Setelah sempat menguat tipis pada sesi sebelumnya, harga menyusut 70 Ringgit ke level 4.446 Ringgit per metrik ton.
Penurunan ini dipicu oleh aksi jual pada kontrak palm olein di Pasar Dalian yang merosot 1,35 persen, serta pelemahan minyak kedelai di bursa yang sama. Karena bersaing dalam pasar minyak nabati global, pergerakan harga sawit umumnya mengekor tren harga minyak pesaingnya.
Pasar Berjangka Dalian (DCE) adalah bursa berjangka utama di Tiongkok yang memengaruhi harga global untuk komoditas seperti minyak sawit (CPO), PVC, dan plastik lainnya
Kondisi pasar kian tertekan oleh data internal Malaysia yang menunjukkan kenaikan stok CPO sepanjang April akibat lonjakan produksi dan impor di tengah lesunya ekspor.
Ketidakpastian juga muncul dari perbedaan data ekspor awal Mei, di mana Intertek mencatat kenaikan sebesar 8,5 persen sementara AmSpec justru melaporkan penurunan 10,8 persen.

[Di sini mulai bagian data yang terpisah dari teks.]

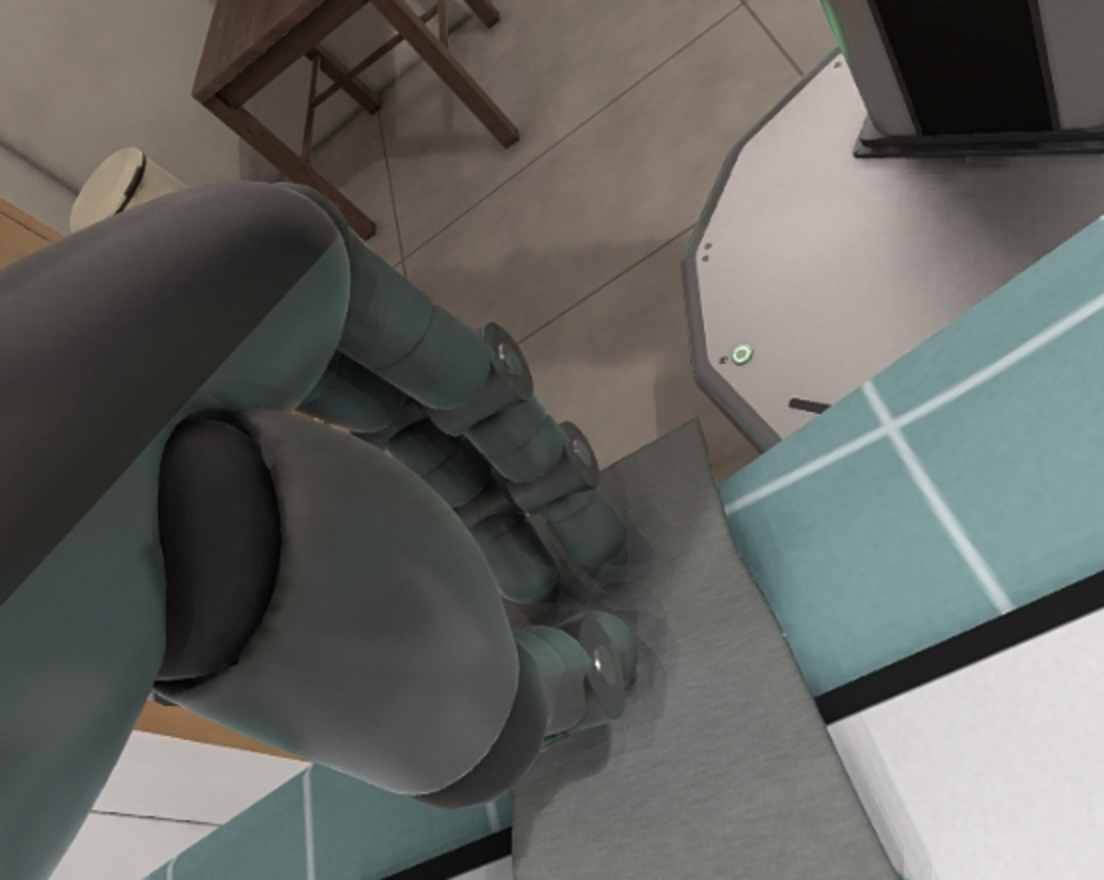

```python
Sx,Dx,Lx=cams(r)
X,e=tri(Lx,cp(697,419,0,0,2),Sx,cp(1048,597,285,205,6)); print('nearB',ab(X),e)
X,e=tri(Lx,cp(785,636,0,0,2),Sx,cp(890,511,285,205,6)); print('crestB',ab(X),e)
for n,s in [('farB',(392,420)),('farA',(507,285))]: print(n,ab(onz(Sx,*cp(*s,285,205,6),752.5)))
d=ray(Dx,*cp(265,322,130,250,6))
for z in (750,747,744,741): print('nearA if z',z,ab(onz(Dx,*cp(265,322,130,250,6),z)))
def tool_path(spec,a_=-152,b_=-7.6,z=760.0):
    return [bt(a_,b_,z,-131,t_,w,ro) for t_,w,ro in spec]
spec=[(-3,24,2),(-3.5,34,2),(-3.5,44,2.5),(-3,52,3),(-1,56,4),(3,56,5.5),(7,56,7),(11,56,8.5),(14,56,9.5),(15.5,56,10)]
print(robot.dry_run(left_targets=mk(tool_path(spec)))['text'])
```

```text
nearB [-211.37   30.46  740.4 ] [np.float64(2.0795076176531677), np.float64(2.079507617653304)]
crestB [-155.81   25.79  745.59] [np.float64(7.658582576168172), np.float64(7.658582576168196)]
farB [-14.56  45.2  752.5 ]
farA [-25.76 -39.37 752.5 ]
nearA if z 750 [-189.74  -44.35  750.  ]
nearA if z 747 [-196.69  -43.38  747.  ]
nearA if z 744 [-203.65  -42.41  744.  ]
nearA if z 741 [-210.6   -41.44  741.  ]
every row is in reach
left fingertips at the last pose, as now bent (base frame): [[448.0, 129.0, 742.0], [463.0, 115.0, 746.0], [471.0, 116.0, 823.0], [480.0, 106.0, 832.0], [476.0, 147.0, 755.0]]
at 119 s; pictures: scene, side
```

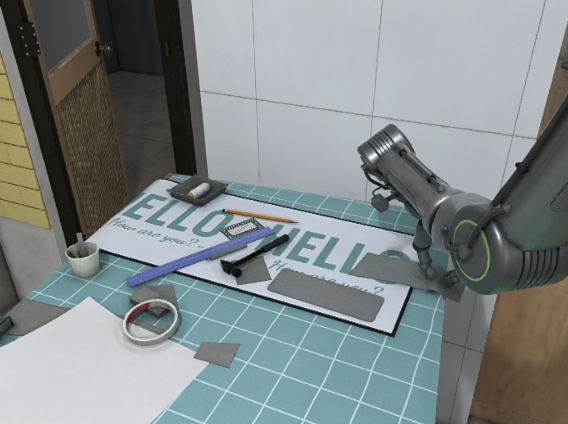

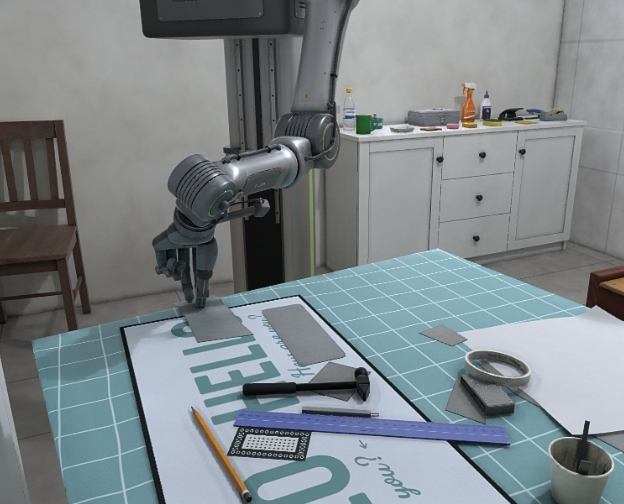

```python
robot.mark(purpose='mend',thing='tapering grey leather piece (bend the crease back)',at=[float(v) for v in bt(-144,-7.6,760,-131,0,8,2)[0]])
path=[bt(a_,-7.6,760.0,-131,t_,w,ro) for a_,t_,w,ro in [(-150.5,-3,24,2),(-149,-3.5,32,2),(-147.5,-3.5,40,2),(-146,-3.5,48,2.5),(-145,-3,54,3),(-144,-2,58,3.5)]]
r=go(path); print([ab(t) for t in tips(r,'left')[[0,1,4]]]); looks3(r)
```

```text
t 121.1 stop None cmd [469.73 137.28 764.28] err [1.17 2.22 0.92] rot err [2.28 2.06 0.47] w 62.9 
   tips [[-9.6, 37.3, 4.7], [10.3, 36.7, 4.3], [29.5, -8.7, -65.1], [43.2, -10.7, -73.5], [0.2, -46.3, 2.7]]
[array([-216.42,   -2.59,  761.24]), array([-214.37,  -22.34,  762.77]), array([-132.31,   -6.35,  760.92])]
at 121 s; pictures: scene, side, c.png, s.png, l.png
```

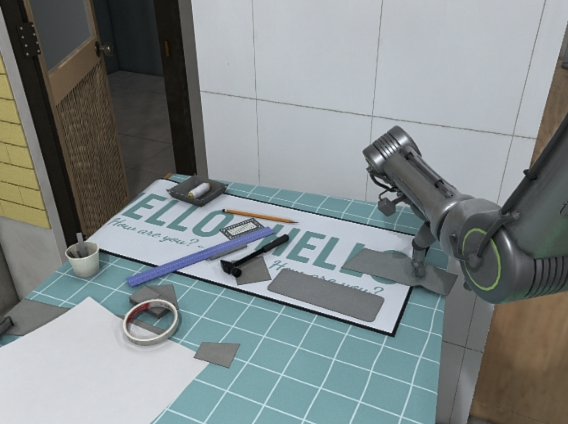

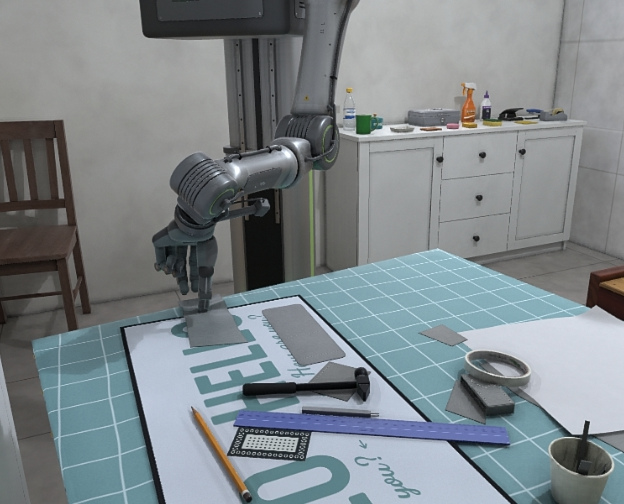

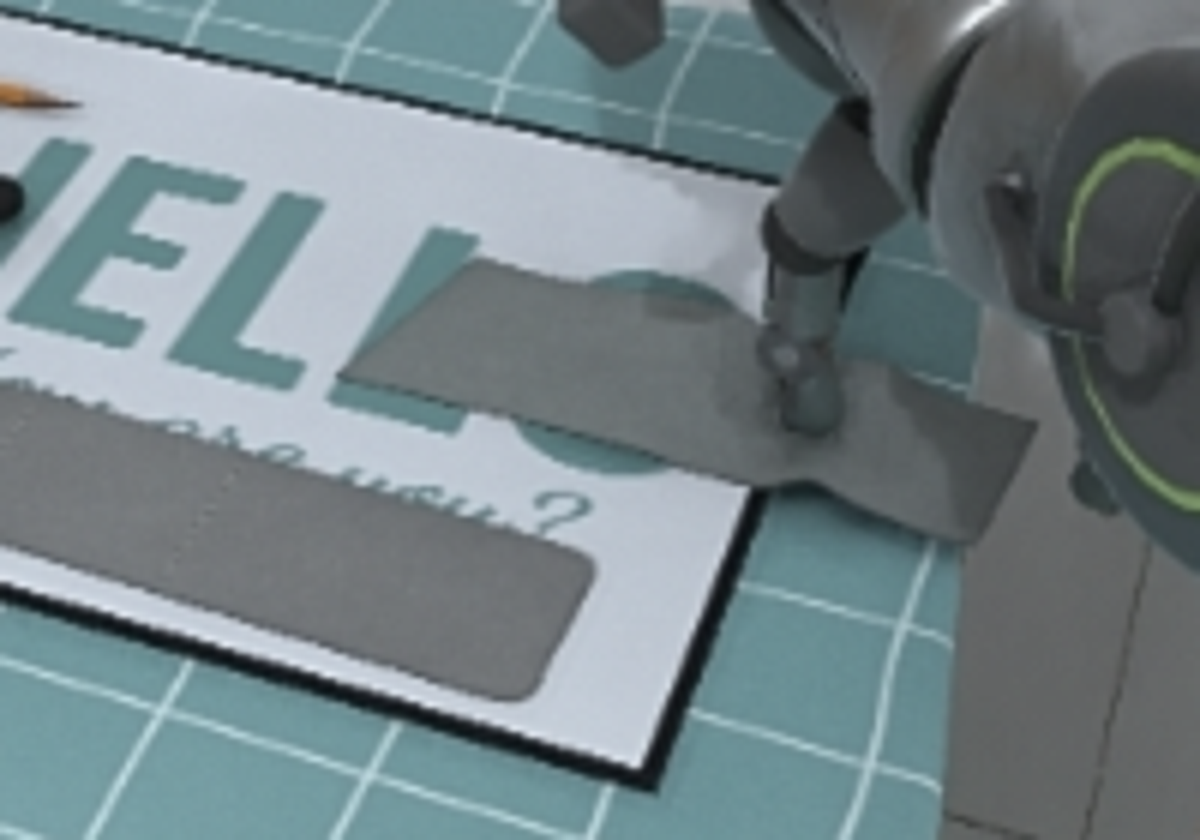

Dari sisi teknikal, analis memperkirakan harga berpotensi turun lebih jauh menuju kisaran 4.410 hingga 4.452 Ringgit per metrik ton.
Meski demikian, terdapat beberapa faktor yang menahan kejatuhan harga lebih dalam. Ketegangan geopolitik di Timur Tengah yang melibatkan Amerika Serikat, Israel, dan Iran telah mengerek harga minyak mentah dunia sebesar 1 persen, sehingga meningkatkan daya tarik sawit sebagai bahan baku biodiesel.
Selain itu, pelemahan mata uang ringgit terhadap Dolar AS membuat harga CPO menjadi lebih terjangkau bagi pembeli internasional, yang sedikit memberikan napas bagi aktivitas perdagangan di pasar global.